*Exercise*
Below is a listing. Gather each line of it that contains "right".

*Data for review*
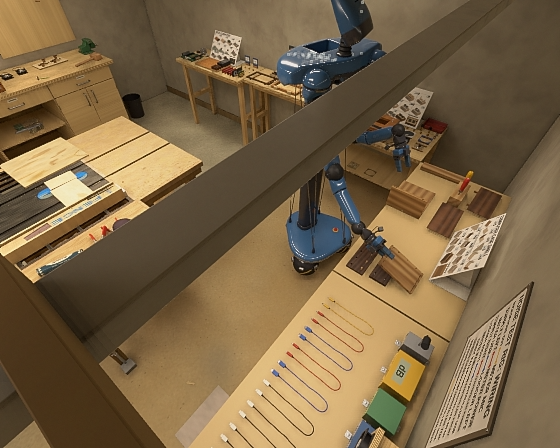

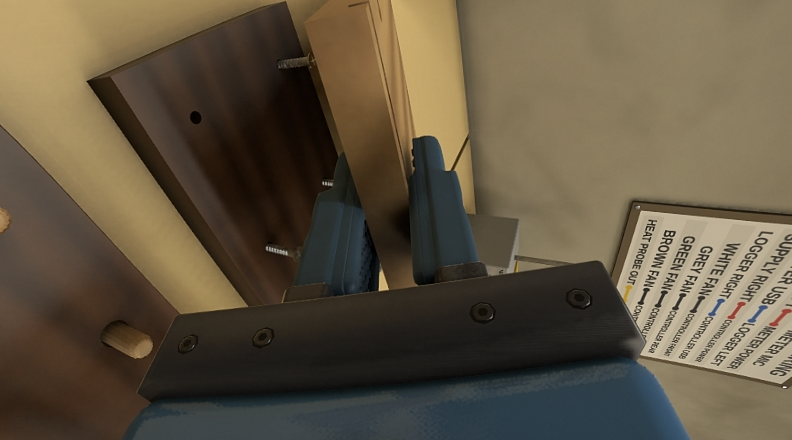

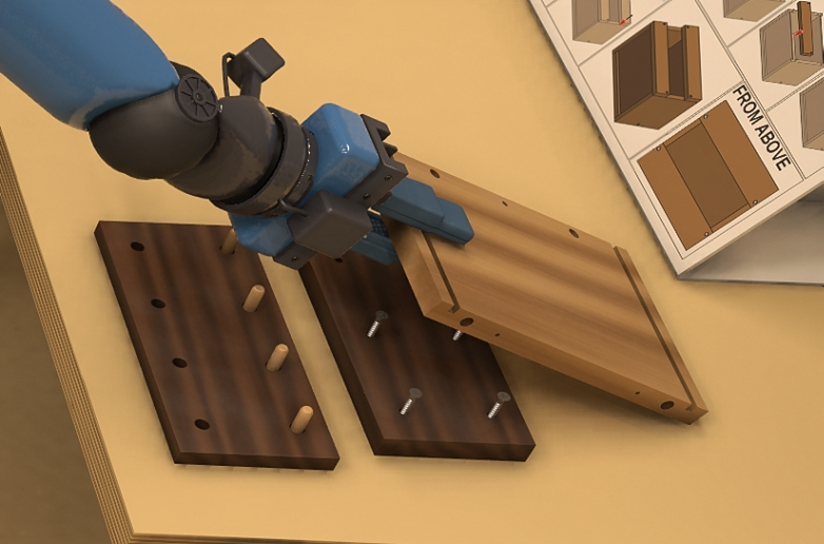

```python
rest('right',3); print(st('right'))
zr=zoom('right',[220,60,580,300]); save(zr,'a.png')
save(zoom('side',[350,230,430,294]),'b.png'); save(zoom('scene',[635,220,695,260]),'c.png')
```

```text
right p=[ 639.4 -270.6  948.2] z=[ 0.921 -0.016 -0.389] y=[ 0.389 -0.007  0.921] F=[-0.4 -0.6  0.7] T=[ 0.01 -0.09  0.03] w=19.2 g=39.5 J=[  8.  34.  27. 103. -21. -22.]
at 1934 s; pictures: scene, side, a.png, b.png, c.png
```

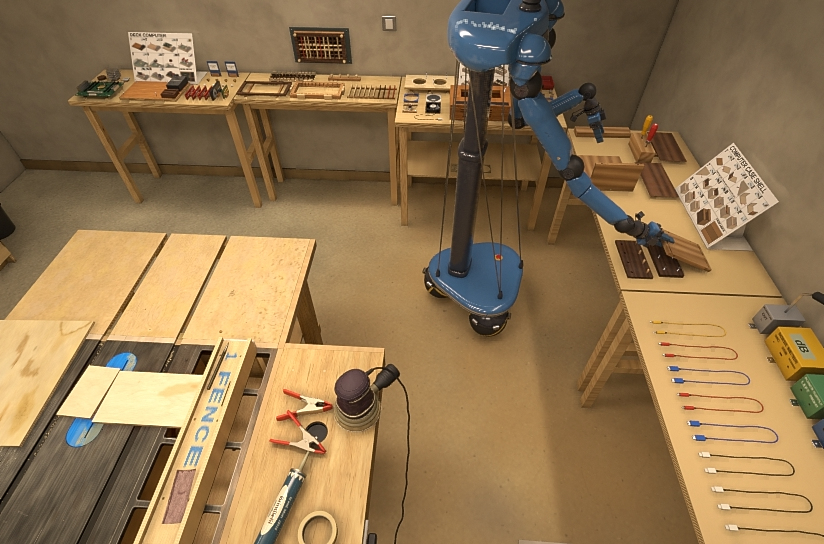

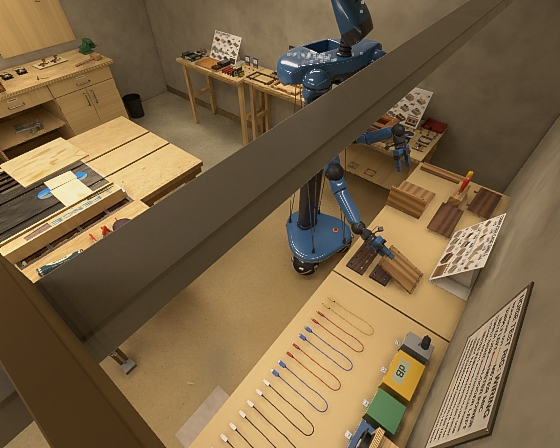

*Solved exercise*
rest('right',3); print(st('right'))
zr=zoom('right',[220,60,580,300]); save(zr,'a.png')
right p=[ 639.4 -270.6  948.2] z=[ 0.921 -0.016 -0.389] y=[ 0.389 -0.007  0.921] F=[-0.4 -0.6  0.7] T=[ 0.01 -0.09  0.03] w=19.2 g=39.5 J=[  8.  34.  27. 103. -21. -22.]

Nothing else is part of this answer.